The media furore over the awarding of the Nobel Prize for peace to the Chinese dissident Liu Xiaobo is yet another egregious example of European moral decadence. The Nobel Prize for peace has always served to bolster US and European imperial interests, with past prizes going to war criminals such as Henry Kissinger and Barack Obama.
But this year's prize smacks of unmitigated pusillanimity.
Liu Xiaobo was inprisoned in China due to his subversive political activity. It is difficult to judge the particular circumstances of this repression, but let's take a brief look into this man's past.
What does Xibao favour in China? What is his vision for a 'New Democratic China'? In an interview in 1988, Xiaobo the freedom fighter said he believed China needed up to three hundred years of colonisation in order to acquire 'democratic values' comparable to the West. He has never renounced these views.
In the nineteenth Century China was occupied by Western powers. Britain's Opium Wars against China had reduced the Chinese population to servitude and misery. When the Chinese communists arrived in Shanghai in 1949, they found a city of down-trodden drug addicts. China under Western colonisation was not a democracy.

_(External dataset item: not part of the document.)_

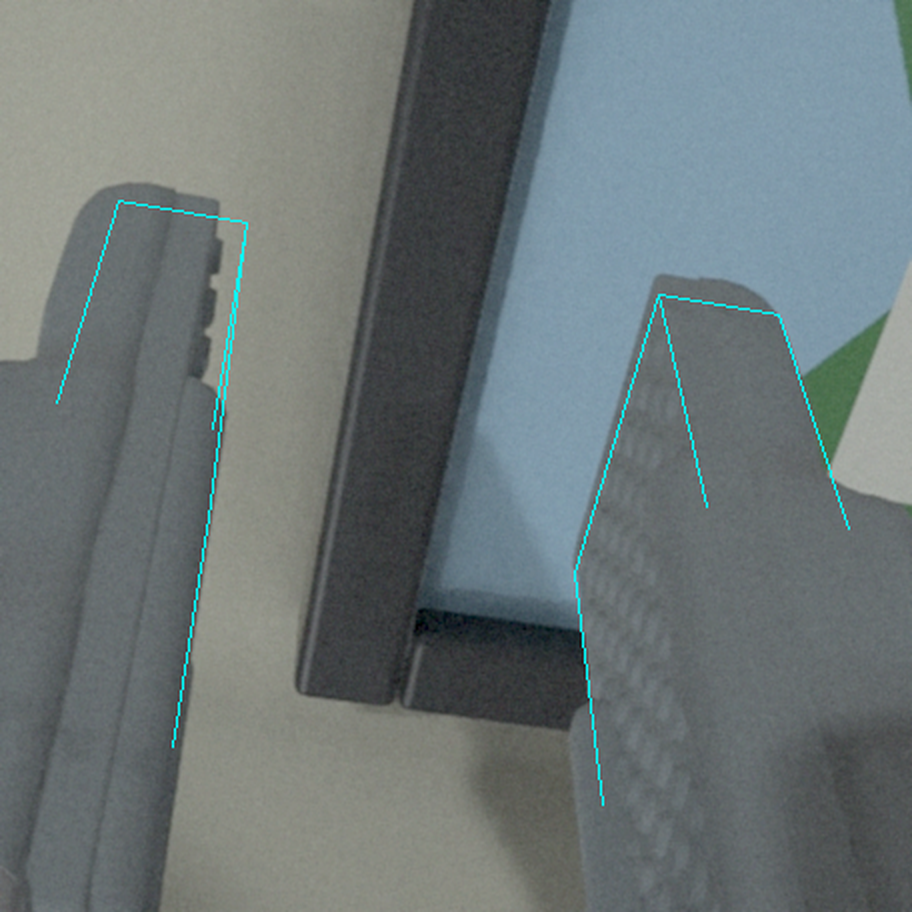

When the United States declared War on Iraq in 2003, Xiaobo told a Swedish human rights activist that he fully suppported the war.

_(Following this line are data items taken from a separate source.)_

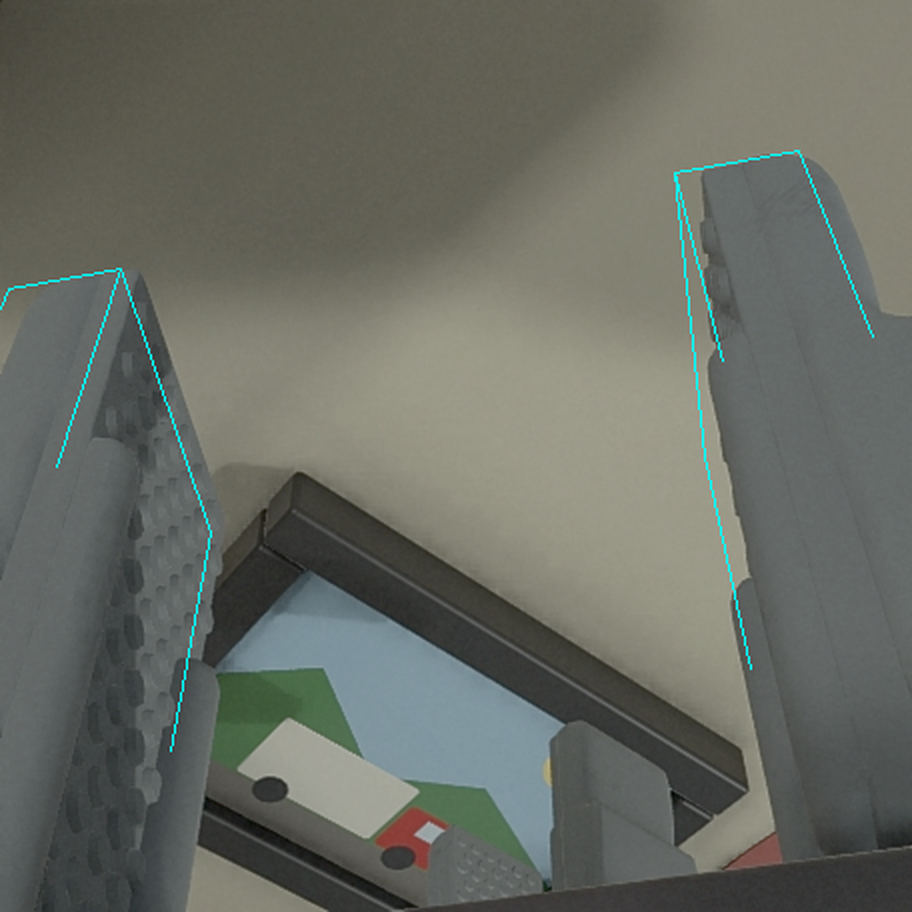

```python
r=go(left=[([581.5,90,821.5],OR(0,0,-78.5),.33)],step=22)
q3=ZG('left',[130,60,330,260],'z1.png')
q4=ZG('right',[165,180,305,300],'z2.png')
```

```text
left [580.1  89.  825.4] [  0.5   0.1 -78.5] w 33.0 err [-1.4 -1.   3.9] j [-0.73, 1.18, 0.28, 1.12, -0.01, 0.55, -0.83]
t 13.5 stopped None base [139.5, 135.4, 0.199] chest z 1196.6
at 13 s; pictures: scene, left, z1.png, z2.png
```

In Xiaobo's political manifesto one can read his project for a new China. He hopes to see a radical privatisation of all land, similar to the seigneurial system of China's past, where foreign investors could buy up large tracts of land and apartments,virtually re-colonising China.
Once again the august Nobel Prize committee has chosed a champion of peace and human rights. Xiaobo has been an indefatigable proponent of war, colonisation, greed and mayhem. This man, considered a criminal and a traitor in his native country, this champion of war, advocate of colonisation and the 'human right' to exploit and be exploited, the human rights of countries to be bombed and invaded by the United States, is a most worthy recipient of this Year's Nobel Prize for Peace.